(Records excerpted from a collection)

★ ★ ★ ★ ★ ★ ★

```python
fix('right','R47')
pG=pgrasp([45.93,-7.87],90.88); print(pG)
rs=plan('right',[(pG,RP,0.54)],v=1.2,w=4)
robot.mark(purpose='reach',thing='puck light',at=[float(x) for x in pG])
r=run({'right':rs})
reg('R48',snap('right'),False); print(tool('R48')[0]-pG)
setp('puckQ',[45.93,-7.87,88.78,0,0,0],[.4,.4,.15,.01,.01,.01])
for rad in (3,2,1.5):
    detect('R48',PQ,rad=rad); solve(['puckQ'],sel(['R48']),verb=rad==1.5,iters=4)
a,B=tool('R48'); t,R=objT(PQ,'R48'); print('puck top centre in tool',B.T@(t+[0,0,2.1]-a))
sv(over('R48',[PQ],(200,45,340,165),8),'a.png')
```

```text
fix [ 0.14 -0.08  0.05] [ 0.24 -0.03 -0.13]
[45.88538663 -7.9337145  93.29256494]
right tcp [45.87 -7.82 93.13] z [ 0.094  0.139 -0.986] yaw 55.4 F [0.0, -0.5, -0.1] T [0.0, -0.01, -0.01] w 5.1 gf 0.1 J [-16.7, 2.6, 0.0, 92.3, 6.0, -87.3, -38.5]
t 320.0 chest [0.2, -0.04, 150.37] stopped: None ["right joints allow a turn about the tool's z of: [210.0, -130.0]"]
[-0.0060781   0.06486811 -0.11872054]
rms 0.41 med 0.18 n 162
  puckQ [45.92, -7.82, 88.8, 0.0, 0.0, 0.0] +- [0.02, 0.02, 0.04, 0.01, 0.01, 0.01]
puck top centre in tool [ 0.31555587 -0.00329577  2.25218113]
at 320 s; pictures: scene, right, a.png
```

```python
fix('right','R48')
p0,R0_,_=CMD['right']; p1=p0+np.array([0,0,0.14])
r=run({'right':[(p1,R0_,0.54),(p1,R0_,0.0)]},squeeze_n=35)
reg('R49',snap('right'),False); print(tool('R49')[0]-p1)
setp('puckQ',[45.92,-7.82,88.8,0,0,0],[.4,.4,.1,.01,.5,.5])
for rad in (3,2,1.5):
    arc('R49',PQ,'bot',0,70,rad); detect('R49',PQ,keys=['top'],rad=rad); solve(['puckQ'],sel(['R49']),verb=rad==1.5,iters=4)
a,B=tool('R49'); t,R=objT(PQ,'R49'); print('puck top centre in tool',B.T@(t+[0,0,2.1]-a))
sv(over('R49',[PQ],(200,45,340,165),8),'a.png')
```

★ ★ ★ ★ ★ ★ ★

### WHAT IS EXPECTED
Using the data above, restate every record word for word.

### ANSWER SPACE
```python
fix('right','R47')
pG=pgrasp([45.93,-7.87],90.88); print(pG)
rs=plan('right',[(pG,RP,0.54)],v=1.2,w=4)
robot.mark(purpose='reach',thing='puck light',at=[float(x) for x in pG])
r=run({'right':rs})
reg('R48',snap('right'),False); print(tool('R48')[0]-pG)
setp('puckQ',[45.93,-7.87,88.78,0,0,0],[.4,.4,.15,.01,.01,.01])
for rad in (3,2,1.5):
    detect('R48',PQ,rad=rad); solve(['puckQ'],sel(['R48']),verb=rad==1.5,iters=4)
a,B=tool('R48'); t,R=objT(PQ,'R48'); print('puck top centre in tool',B.T@(t+[0,0,2.1]-a))
sv(over('R48',[PQ],(200,45,340,165),8),'a.png')
```

```text
fix [ 0.14 -0.08  0.05] [ 0.24 -0.03 -0.13]
[45.88538663 -7.9337145  93.29256494]
right tcp [45.87 -7.82 93.13] z [ 0.094  0.139 -0.986] yaw 55.4 F [0.0, -0.5, -0.1] T [0.0, -0.01, -0.01] w 5.1 gf 0.1 J [-16.7, 2.6, 0.0, 92.3, 6.0, -87.3, -38.5]
t 320.0 chest [0.2, -0.04, 150.37] stopped: None ["right joints allow a turn about the tool's z of: [210.0, -130.0]"]
[-0.0060781   0.06486811 -0.11872054]
rms 0.41 med 0.18 n 162
  puckQ [45.92, -7.82, 88.8, 0.0, 0.0, 0.0] +- [0.02, 0.02, 0.04, 0.01, 0.01, 0.01]
puck top centre in tool [ 0.31555587 -0.00329577  2.25218113]
at 320 s; pictures: scene, right, a.png
```

```python
fix('right','R48')
p0,R0_,_=CMD['right']; p1=p0+np.array([0,0,0.14])
r=run({'right':[(p1,R0_,0.54),(p1,R0_,0.0)]},squeeze_n=35)
reg('R49',snap('right'),False); print(tool('R49')[0]-p1)
setp('puckQ',[45.92,-7.82,88.8,0,0,0],[.4,.4,.1,.01,.5,.5])
for rad in (3,2,1.5):
    arc('R49',PQ,'bot',0,70,rad); detect('R49',PQ,keys=['top'],rad=rad); solve(['puckQ'],sel(['R49']),verb=rad==1.5,iters=4)
a,B=tool('R49'); t,R=objT(PQ,'R49'); print('puck top centre in tool',B.T@(t+[0,0,2.1]-a))
sv(over('R49',[PQ],(200,45,340,165),8),'a.png')
```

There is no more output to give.